Just as there was an identifiable group of left field bleacher bums, there was one in center field as well. They sat just on the left field side of the "tunnel" in straight away center field. This tunnel was the gap between bleacher sections that provided the hitter's backdrop and the path for bringing things on and off the field through the center field gate.

Anyway, we could hear the centerfield bums yell, not always being able to make out what they yelled, and they had everyday regulars, just like we did. Before I got to know any of them, I knew them by nicknames given to them mostly by John and Mac. How these nicknames originated were sometimes beyond me and even beyond John and Mac too. Nicknames like Walsh, Grip and Mom. Mom was easy to understand because this lady always brought lots of kids to the game. I later found out that she ran a daycare out of her home, sometimes with special needs kids, and would bring them all to every day game. Walsh, whose name was really Dave, was the main heckler and the leader of group heckles. He always wore an old, faded felt A's hat from the early 70's, and was a hippie Berkeley attorney. Grip was a high school kid from Oakland. I later found out that Walsh had a brother there (the family name was White) who called himself Egg. So he was Egg White, and had an annual brain teaser trivia quiz. Another woman was Pegirae. There were a number of others who were there all the time that I never got to know. They had their special heclkings and group cheers, many of which we adopted.

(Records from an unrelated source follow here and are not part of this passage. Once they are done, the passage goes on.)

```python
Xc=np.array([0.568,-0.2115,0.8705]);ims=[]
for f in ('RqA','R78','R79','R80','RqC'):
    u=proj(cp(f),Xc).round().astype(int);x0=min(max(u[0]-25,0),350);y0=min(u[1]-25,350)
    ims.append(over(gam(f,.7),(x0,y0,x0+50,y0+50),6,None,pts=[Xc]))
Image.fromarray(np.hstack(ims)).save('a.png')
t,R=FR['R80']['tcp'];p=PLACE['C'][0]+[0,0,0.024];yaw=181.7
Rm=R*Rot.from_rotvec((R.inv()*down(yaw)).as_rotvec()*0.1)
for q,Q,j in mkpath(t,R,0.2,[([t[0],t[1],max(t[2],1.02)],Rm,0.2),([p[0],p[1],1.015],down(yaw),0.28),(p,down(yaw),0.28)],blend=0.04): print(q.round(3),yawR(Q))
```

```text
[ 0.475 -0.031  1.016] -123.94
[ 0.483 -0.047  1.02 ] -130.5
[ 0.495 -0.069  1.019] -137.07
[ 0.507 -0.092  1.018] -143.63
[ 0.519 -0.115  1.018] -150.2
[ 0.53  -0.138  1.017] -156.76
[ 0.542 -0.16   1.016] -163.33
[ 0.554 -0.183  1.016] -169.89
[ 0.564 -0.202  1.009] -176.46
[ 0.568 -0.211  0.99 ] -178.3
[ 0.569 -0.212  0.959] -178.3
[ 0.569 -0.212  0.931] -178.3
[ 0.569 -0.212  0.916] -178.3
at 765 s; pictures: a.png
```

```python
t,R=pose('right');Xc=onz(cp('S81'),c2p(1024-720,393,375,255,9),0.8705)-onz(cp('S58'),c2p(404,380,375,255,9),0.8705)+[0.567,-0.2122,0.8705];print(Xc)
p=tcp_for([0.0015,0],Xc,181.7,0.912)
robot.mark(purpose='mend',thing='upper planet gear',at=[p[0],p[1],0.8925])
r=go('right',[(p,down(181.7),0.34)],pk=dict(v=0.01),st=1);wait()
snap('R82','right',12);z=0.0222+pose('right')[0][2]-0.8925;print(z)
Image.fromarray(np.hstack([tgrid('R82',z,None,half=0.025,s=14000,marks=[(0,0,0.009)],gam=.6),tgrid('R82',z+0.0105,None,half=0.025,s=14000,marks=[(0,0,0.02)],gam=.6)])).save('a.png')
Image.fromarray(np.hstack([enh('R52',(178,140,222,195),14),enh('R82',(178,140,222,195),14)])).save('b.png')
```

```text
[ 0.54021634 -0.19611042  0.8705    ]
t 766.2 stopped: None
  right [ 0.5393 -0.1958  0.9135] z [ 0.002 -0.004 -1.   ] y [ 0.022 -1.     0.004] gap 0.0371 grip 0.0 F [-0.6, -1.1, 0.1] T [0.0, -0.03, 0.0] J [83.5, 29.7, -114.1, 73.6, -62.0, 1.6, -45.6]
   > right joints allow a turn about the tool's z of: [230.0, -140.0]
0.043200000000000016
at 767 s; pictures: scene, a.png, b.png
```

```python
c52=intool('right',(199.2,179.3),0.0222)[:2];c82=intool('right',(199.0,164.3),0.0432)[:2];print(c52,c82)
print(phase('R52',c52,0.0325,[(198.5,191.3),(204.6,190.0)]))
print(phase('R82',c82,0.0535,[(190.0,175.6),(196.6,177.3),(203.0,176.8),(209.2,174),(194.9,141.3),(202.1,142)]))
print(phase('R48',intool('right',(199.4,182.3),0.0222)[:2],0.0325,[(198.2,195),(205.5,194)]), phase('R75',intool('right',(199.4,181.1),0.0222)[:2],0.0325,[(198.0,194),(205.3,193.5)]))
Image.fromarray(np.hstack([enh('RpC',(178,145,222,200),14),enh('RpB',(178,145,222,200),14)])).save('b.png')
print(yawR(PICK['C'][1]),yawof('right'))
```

Later on in the late 80's/early 90's another centerfield group arose, just on the right field side of the tunnel. They were early 20 something's who worshipped A's center fielder, Dave Henderson. They called themselves "Hendu's Bad Boy Club" and hung signs from the front row railing. They got to know Henderson personally and went out drinking with him, etc. I never got to know any of them. They were young and rowdy but had no sophistication beyond yelling "ooh, ooh, ooh" with their arms pumping like apes, as was the pop culture fad of the time. They also had the lowered Japanese pickup trucks with the loud subwoofers and the "bad boy" icon stickers (crew cut, scowl and protracted Popeye forearm.)